Потом мы не пили, а смаковали оставшуюся на дне бутыли бражку. Бражка была густа, пополам с гущей. И конечно, противна. Но у кого бы повернулся язык сказать такое после случившегося! Мы делали вид, что бражка была для нас редчайшим и вкуснейшим напитком.
Мой хозяйственный отец то хохотал, вспоминая сидящую в луже сватью, то принимался вполне искренне горевать, прикидывая, сколько пропало добра.
— Надо бы все ж собрать, — сокрушался он. — Перегнали бы на самогон — и всех делов-то! Никакие бы микробы не уцелели! Первач — он же чистый, как слеза!
— Да ладно, — махнула рукой Полина Дмитриевна, — возьмем на Восьмое водки. Не было бы счастья, да несчастье помогло! — Она была расстроена, хотя и скрывала это. Ведь еще неизвестно, что скажет Степа, когда вернется с работы. Не так сахар жалко, как время, — до Восьмого-то уж осталось три дня, новая бражка никак не поспеет…
— Вы как, сваты, думаете Восьмое-то встречать? — спросила она, глядя и на мать и на отца.
— Да не знаем еще, честно-то говоря, — замялся отец. — Надо бы, конечно, собраться всем вместе… да Анатолий вот не пойдет, разве ж его затянешь…
— Как это не пойдет! — всплеснула руками Полина Дмитриевна. — Вы что, Леня, еще не помирились с ним, что ли? — с искренним удивлением округлила она глаза.
— Тут другая причина, сватья, — поспешно встрял отец. — Толя вас со сватом стесняется, стыдно же ему перед вами за ту свою выходку.

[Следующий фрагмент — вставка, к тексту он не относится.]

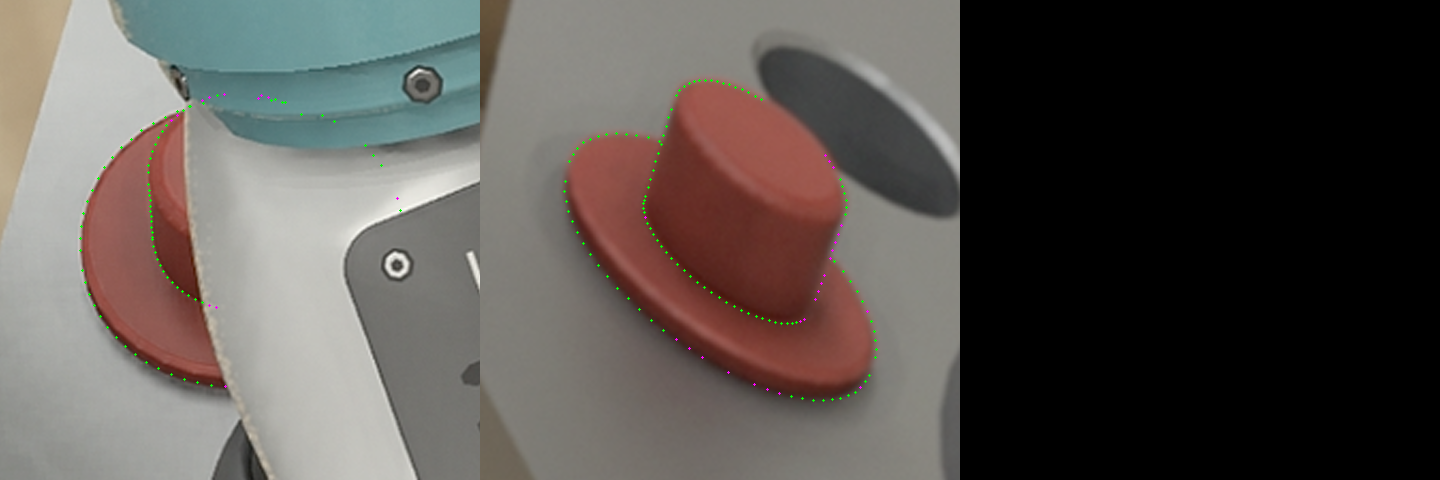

— За какую? — пуще прежнего удивилась Полина Дмитриевна. — Это перед их-то отъездом, что ли? О господи, да ничего тогда и не было! Ну, пришел он к нам, ну, выпивши был, ну, пошумел немного на Леню, погорячился — так и что с того? Они ж братья, родные братья, сегодня подерутся, а завтра помирятся!..
— Ну, не знаю! — сказал я. Я чувствовал, что меня против воли вдруг начала захлестывать прежняя, знакомая волна, от которой в груди все сжималось до колик в сердце. Все пропадало, весь уготованный самим собой настрой лада, а оставалось только острое, жуткое и сладострастное томление, как перед дракой.

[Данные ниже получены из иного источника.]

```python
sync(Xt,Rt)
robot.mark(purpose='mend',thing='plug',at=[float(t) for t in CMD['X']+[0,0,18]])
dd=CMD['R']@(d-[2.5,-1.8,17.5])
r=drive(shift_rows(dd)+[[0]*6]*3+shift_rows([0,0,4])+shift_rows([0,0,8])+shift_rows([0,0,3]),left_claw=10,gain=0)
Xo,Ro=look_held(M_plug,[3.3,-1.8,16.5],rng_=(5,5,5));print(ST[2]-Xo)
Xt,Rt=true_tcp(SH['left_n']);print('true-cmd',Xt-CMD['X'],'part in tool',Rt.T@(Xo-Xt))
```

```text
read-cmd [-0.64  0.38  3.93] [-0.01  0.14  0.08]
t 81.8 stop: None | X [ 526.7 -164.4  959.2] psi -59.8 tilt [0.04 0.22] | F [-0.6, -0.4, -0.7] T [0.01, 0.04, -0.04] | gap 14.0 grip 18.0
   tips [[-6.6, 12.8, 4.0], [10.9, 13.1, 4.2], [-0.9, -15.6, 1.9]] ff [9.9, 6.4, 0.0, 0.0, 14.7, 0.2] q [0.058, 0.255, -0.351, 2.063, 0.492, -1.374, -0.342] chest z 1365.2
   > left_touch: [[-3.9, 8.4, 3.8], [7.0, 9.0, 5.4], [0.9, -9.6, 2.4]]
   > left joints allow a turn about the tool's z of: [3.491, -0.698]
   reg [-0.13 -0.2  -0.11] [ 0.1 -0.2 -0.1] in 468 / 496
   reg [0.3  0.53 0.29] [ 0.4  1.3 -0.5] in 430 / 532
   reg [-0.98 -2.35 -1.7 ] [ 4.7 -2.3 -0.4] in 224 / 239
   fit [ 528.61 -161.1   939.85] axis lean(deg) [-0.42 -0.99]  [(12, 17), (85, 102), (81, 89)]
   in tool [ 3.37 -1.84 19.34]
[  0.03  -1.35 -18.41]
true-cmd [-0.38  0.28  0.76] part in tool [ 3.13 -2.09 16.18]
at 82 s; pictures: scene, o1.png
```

Я уставился в стол, сжимая угол столешницы, но краем глаза видел, как пристально смотрели на меня отец с матерью.
— Чего тут не знать-то! — все с тем же чистым удивлением говорит Полина Дмитриевна, ничего, как видно, не замечая. — Ты ж старший брат, Леня, кому, как не тебе, сделать первый шаг.

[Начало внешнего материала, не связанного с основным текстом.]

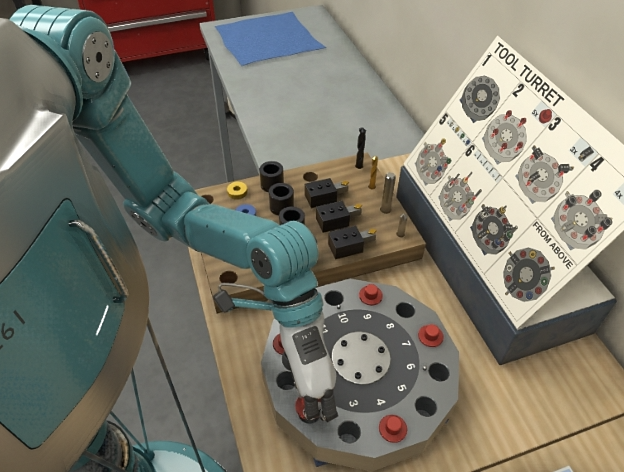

— Вот уж нет! — твердо говорю я, как рублю. — Почему вы все только и ждете, чтобы я первый пошел на мировую? Разве в этом дело? Ведь дело же совсем не в этом!
— Ну, так в чем же тогда? — спрашивает Полина Дмитриевна. У нее сейчас одно на уме — уж очень ей хочется собраться всем вместе, посидеть, поговорить. Когда-то ж еще доведется… — Ведь скоро же ваши проводины! — припоминает она и этот аргумент. — Когда ехать-то думаете, сват?